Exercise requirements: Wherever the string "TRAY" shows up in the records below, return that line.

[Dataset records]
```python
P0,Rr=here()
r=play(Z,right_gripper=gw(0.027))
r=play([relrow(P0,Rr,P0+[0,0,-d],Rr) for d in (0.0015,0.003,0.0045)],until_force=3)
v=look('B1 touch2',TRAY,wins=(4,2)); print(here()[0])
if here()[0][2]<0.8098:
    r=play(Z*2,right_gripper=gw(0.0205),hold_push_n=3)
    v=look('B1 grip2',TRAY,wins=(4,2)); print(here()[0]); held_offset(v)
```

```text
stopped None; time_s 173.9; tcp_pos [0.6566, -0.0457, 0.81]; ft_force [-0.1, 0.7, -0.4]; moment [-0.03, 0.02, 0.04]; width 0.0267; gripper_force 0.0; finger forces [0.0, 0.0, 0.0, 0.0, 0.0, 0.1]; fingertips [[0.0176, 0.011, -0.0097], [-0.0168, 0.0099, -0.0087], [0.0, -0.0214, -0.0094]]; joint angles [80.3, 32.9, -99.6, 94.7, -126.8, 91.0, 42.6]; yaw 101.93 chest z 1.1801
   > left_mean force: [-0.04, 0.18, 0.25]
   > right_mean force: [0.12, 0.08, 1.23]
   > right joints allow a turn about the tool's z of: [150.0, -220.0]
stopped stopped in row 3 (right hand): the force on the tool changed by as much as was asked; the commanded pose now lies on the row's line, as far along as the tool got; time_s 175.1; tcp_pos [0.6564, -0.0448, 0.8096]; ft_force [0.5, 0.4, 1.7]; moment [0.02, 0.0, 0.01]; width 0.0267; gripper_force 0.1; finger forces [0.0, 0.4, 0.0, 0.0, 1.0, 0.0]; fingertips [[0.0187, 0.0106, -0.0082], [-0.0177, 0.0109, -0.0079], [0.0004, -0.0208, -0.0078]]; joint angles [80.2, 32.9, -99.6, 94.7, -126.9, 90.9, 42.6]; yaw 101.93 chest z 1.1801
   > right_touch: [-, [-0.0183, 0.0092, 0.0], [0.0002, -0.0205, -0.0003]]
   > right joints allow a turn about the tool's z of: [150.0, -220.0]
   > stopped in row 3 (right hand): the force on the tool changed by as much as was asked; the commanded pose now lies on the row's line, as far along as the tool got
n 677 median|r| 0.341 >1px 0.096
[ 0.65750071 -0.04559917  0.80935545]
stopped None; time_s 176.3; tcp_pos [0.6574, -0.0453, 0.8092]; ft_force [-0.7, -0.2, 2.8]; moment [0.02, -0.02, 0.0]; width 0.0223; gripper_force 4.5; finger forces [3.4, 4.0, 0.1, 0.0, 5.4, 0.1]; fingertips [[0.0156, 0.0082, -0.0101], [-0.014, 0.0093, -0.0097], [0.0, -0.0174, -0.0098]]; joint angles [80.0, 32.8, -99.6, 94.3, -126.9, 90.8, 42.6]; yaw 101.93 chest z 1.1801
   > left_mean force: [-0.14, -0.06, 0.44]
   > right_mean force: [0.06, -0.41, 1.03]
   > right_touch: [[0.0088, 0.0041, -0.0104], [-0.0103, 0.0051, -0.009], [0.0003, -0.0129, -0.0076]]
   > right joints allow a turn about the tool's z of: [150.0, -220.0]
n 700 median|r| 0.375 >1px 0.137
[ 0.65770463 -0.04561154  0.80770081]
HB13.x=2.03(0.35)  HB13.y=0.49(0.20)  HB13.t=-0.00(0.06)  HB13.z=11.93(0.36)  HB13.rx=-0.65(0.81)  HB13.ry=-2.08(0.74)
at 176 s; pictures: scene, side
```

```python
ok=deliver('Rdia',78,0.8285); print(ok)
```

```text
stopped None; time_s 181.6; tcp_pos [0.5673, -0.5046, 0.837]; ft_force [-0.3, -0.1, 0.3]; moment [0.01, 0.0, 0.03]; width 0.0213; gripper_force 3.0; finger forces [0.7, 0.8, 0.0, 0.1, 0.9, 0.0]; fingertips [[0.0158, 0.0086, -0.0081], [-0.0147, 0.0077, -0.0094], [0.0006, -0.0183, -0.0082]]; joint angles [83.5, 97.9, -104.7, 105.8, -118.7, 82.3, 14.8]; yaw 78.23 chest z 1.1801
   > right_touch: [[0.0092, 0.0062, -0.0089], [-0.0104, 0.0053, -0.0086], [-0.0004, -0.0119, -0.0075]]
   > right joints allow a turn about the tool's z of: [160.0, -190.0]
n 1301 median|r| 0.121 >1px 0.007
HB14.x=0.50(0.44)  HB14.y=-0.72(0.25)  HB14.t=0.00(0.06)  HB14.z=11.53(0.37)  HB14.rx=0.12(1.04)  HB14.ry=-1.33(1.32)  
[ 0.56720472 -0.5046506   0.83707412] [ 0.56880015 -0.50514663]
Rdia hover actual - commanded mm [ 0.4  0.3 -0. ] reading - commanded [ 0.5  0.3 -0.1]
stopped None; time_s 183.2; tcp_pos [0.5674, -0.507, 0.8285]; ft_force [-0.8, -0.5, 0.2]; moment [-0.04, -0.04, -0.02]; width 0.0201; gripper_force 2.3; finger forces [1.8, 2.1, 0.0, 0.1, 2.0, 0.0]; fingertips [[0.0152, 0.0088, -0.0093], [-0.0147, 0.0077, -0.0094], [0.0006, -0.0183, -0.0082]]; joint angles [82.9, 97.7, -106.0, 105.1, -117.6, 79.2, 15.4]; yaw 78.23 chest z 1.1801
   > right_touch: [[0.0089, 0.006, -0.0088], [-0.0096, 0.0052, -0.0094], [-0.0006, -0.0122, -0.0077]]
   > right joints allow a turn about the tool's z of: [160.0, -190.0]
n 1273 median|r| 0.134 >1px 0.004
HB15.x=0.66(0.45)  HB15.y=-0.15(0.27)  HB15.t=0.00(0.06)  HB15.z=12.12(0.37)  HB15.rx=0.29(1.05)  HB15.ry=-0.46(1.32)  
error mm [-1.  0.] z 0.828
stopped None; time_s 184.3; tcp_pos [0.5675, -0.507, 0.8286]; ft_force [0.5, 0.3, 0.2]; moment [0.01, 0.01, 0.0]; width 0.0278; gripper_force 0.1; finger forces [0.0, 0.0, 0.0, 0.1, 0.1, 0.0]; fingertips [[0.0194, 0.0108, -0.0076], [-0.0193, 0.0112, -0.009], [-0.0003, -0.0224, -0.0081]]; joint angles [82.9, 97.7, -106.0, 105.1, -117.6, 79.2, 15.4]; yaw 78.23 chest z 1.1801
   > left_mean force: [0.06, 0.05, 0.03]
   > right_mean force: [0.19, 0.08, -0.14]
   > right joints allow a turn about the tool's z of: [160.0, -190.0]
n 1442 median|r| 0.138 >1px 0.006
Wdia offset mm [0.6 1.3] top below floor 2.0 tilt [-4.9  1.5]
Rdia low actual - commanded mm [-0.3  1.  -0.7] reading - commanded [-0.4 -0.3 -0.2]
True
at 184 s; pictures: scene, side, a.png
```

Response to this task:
v=look('B1 touch2',TRAY,wins=(4,2)); print(here()[0])
    v=look('B1 grip2',TRAY,wins=(4,2)); print(here()[0]); held_offset(v)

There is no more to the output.